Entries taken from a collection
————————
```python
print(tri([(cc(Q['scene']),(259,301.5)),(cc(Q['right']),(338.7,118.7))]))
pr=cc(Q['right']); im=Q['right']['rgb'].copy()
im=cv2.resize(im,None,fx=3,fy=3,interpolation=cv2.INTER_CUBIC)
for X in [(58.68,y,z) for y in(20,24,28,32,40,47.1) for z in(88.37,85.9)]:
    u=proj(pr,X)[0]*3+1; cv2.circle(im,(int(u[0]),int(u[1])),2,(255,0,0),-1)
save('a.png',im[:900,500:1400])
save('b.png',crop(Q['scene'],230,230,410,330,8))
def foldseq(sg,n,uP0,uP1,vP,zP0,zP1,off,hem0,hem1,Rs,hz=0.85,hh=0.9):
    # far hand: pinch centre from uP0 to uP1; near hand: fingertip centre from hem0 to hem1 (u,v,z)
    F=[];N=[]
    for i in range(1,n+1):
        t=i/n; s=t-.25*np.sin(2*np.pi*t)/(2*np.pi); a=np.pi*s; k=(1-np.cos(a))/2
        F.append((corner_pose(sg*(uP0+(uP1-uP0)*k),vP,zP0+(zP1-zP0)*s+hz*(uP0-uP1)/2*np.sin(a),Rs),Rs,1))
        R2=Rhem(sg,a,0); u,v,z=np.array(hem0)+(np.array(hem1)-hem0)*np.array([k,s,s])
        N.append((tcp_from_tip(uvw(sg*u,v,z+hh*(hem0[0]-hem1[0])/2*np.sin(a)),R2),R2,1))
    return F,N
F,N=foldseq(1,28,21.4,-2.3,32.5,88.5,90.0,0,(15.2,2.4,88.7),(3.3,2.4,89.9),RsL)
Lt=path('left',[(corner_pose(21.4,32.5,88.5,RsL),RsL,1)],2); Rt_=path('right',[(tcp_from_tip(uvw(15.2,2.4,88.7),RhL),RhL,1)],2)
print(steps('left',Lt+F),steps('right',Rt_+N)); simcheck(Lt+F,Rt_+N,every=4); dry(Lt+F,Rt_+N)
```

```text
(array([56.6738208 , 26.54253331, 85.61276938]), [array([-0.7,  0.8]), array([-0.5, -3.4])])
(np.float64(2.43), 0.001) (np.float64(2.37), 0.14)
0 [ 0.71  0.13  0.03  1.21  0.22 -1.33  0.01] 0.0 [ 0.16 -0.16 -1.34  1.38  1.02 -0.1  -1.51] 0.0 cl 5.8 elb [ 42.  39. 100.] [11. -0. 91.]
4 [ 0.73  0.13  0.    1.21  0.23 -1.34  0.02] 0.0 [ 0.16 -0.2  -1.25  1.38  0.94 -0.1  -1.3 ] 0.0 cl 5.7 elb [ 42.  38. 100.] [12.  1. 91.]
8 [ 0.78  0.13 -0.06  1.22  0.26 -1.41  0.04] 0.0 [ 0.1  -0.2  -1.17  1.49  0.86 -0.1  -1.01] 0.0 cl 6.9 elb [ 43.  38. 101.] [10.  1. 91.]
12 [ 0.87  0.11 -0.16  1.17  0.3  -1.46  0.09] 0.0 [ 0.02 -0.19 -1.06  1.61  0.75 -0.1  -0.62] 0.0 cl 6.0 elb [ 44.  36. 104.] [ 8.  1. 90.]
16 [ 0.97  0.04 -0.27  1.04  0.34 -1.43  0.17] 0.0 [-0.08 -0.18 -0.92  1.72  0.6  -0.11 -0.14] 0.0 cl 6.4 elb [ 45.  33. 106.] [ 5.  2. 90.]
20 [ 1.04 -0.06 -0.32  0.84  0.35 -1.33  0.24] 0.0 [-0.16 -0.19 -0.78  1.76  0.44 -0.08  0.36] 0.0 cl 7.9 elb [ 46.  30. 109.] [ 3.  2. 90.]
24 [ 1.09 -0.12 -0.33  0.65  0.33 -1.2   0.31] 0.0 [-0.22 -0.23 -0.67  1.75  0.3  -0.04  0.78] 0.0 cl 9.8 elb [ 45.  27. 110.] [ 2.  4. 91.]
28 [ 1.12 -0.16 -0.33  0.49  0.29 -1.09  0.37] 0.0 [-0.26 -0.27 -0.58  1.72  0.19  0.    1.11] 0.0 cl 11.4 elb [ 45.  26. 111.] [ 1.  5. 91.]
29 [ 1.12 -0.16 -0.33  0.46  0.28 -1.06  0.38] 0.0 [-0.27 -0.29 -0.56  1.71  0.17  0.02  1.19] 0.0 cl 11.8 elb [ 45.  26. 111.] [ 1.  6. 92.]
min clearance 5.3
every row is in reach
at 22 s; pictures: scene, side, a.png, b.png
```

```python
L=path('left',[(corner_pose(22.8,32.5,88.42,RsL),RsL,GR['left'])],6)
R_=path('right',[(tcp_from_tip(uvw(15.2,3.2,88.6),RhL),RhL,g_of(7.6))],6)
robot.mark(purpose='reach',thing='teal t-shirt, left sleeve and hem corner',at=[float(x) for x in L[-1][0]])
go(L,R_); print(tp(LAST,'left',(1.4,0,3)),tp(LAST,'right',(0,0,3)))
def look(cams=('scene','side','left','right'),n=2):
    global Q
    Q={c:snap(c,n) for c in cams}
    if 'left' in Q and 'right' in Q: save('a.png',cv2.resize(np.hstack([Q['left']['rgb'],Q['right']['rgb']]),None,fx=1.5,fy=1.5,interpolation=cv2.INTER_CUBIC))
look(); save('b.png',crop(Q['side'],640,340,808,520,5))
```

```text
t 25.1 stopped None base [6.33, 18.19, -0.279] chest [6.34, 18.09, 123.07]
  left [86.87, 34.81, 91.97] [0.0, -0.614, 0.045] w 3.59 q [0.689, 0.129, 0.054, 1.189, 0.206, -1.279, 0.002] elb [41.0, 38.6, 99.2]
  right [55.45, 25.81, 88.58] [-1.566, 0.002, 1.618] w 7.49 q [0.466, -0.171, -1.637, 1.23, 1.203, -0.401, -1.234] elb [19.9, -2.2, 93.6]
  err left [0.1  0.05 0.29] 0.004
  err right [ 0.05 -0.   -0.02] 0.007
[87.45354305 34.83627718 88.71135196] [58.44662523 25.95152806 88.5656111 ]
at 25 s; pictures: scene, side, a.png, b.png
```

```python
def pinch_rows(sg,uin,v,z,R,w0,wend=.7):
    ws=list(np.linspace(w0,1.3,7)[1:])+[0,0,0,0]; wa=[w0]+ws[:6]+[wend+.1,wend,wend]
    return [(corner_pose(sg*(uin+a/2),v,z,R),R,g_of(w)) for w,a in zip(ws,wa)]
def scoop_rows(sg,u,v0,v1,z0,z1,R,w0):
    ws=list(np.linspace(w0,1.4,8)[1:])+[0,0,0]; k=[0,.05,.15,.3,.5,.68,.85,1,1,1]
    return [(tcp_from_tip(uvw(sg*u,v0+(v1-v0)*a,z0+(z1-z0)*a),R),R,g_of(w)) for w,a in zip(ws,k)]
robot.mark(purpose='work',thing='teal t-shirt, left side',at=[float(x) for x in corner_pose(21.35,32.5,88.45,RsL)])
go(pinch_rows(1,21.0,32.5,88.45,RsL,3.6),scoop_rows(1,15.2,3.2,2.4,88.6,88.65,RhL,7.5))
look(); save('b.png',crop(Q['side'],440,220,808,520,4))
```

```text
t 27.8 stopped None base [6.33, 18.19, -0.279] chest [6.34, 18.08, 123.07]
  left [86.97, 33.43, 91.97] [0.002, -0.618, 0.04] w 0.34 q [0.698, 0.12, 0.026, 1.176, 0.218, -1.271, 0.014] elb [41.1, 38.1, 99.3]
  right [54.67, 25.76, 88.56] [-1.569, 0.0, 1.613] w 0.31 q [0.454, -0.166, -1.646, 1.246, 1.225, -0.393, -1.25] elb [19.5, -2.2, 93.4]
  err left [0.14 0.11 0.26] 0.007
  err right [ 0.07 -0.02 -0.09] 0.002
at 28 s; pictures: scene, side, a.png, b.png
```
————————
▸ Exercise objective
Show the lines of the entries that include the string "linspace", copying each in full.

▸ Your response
    ws=list(np.linspace(w0,1.3,7)[1:])+[0,0,0,0]; wa=[w0]+ws[:6]+[wend+.1,wend,wend]
    ws=list(np.linspace(w0,1.4,8)[1:])+[0,0,0]; k=[0,.05,.15,.3,.5,.68,.85,1,1,1]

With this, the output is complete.